I love the magical worlds of Studio Ghibli films, and often long to live inside of them. The bright animation and, oh my goodness, the food! What captures my attention right now are the films set in our modern non magical world. They exist in our world, and somehow the characters lives are still fulfilling and enchanting. The most defining feature of Ghibli protagonists is their strong character development. It is why I love the stories so much. But what details encompass their lives and the worlds they live in? How do they build such lovable yet complex and growing characters? Could I also live as magical a life as they even without talking cats or fire demons? I’d like to find out.
Something I have to remind myself about television is they aren’t going to show you every minute of every day. You don’t watch the slow days. You don’t watch them watching TV, cleaning the toilet, sitting in traffic, zoned out petting the cat, reading a book, etc. A movie would probably just, skip over that to the more exciting bits. We can’t just skip over the mundane parts of our lives and I have to keep reminding myself of that. My life isn’t boring because I don’t have it filled to the brim, with over the top excitment every single day.
I wanted to pinpoint what it was about the characters that was so captivating. What did they do that made them so lovable? The major tenants of Ghibli characters and if they could be applied to normal life. Particularly the characters from films such as Whisper of the Heart and Up on Poppy Hill, because they do not have magic in them and they operate within our real universe.

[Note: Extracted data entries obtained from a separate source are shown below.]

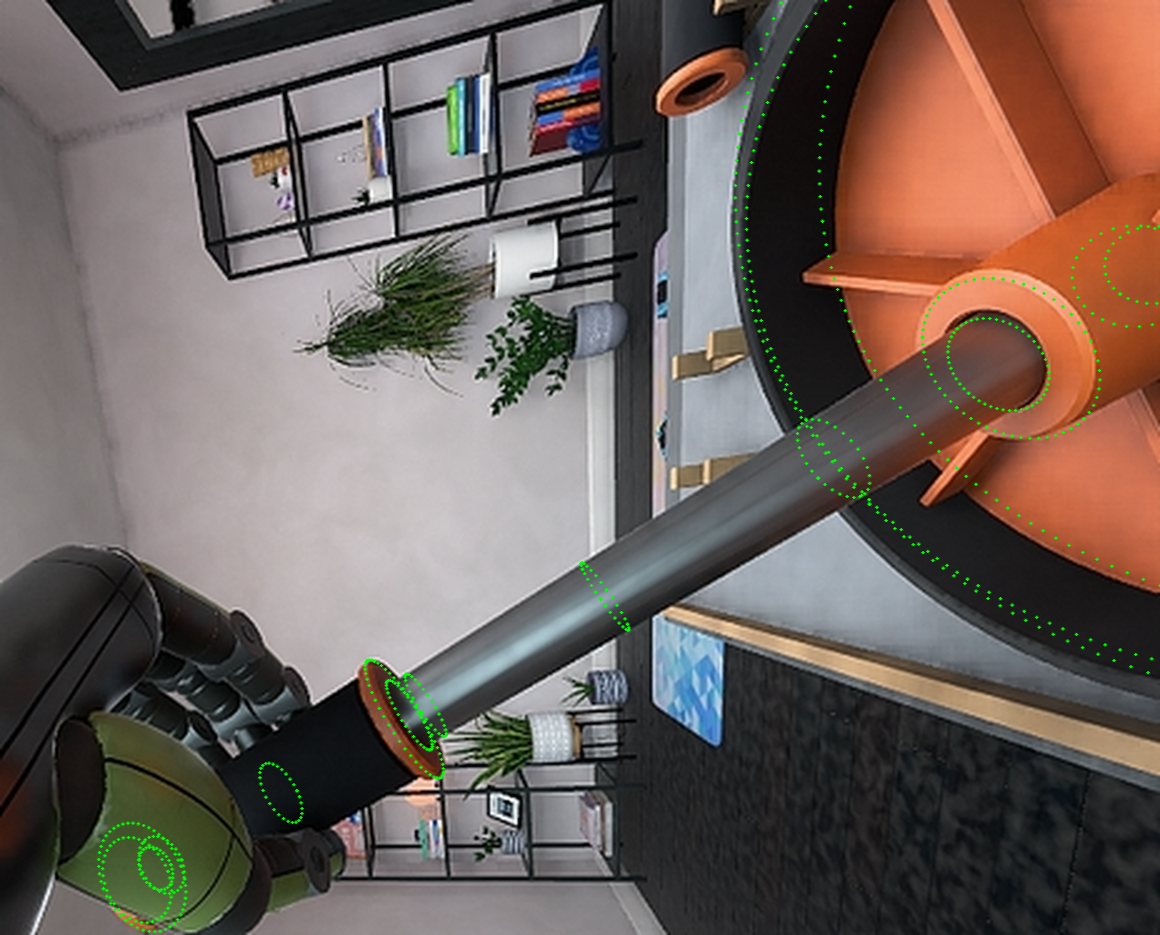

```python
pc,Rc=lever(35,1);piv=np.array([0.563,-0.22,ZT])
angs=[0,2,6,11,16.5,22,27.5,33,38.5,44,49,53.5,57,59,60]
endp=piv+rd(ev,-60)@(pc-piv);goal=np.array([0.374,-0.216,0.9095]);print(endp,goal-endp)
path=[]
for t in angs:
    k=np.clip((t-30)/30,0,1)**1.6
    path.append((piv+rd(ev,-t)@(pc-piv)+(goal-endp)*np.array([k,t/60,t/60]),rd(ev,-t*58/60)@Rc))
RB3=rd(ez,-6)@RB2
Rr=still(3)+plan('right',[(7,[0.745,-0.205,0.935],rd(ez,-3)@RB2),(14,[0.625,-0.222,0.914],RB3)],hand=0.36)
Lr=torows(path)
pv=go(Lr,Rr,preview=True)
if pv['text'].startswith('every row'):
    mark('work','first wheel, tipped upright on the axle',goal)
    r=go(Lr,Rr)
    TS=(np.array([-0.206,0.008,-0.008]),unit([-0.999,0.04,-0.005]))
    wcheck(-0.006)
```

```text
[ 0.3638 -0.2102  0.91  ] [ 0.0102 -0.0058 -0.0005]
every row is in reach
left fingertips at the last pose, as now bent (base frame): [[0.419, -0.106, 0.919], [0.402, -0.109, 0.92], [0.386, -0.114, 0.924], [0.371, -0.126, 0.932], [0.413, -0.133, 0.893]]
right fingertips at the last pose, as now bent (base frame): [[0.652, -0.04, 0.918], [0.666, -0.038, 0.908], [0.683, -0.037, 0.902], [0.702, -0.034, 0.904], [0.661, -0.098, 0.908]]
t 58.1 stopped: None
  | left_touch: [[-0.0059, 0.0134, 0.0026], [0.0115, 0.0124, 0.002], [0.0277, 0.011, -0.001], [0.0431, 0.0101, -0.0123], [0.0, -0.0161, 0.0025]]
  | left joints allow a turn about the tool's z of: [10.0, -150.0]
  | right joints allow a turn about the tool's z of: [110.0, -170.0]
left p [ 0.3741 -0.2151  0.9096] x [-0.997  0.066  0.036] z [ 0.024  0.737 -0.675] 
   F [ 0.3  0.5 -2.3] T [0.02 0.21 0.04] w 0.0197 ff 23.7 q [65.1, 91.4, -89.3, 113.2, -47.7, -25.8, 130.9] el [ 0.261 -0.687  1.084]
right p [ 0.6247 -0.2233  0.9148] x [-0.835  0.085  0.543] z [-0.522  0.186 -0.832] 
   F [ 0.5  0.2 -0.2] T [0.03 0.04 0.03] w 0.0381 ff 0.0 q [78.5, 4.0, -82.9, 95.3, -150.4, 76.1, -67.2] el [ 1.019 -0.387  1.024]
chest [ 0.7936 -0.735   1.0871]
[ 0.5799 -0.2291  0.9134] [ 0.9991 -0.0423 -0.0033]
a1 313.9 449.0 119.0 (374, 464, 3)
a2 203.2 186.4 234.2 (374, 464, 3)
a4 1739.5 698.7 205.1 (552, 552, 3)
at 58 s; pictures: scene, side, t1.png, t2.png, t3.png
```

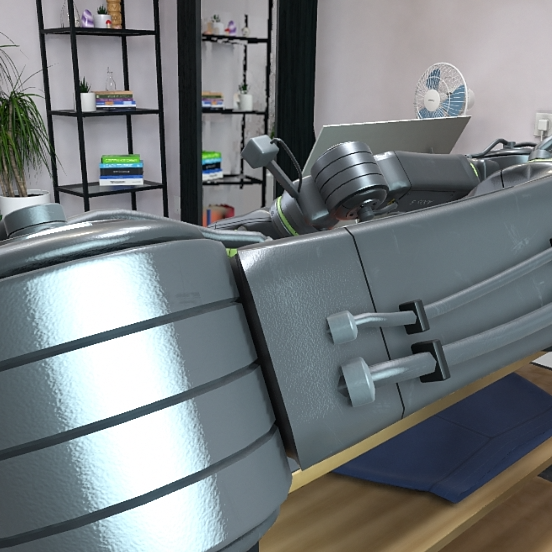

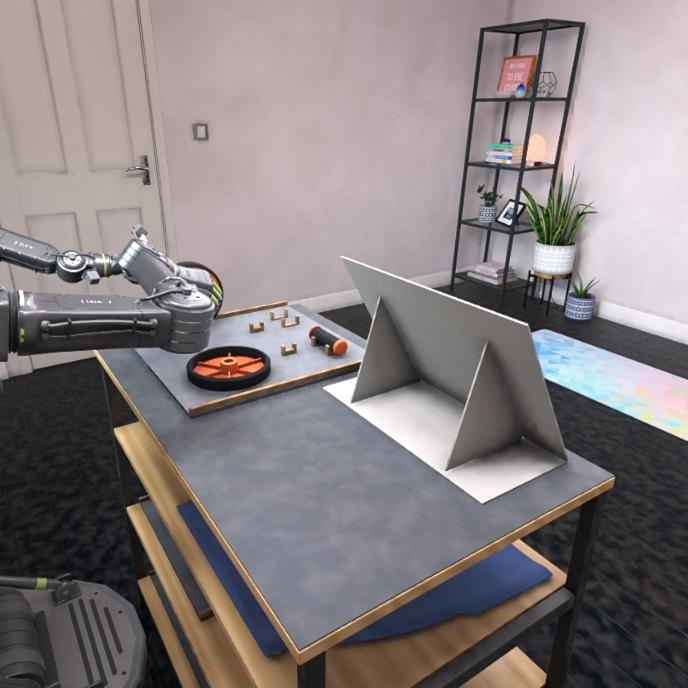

So first we have to define what makes these characters unique. One of things that all protagonists share is some kind of personal development. It may be gaining self confidence, finding your passion, being content in who you are, but there is always personal growth. Another is the characters are always moving. This is something I find more difficult not living somewhere like Tokyo or London where people walk everywhere and ride the train. I don’t walk to work, or even to the store, I drive to these places. Something a little specific to Haru in The Cat Returns, is waking up and getting up when the alarm goes off and starting the day invigorated. Haru changes this behaviour throughout the film and it is used to display her change in attitude. Another detail I notice that may or may not be intentional is that the characters all have unique quirks about them, specific things they love and for the most part, these interests are not disparaged and often they are even encouraged. Kiki likes the sea, Sophie likes flowers and hats, Shizuku likes to write.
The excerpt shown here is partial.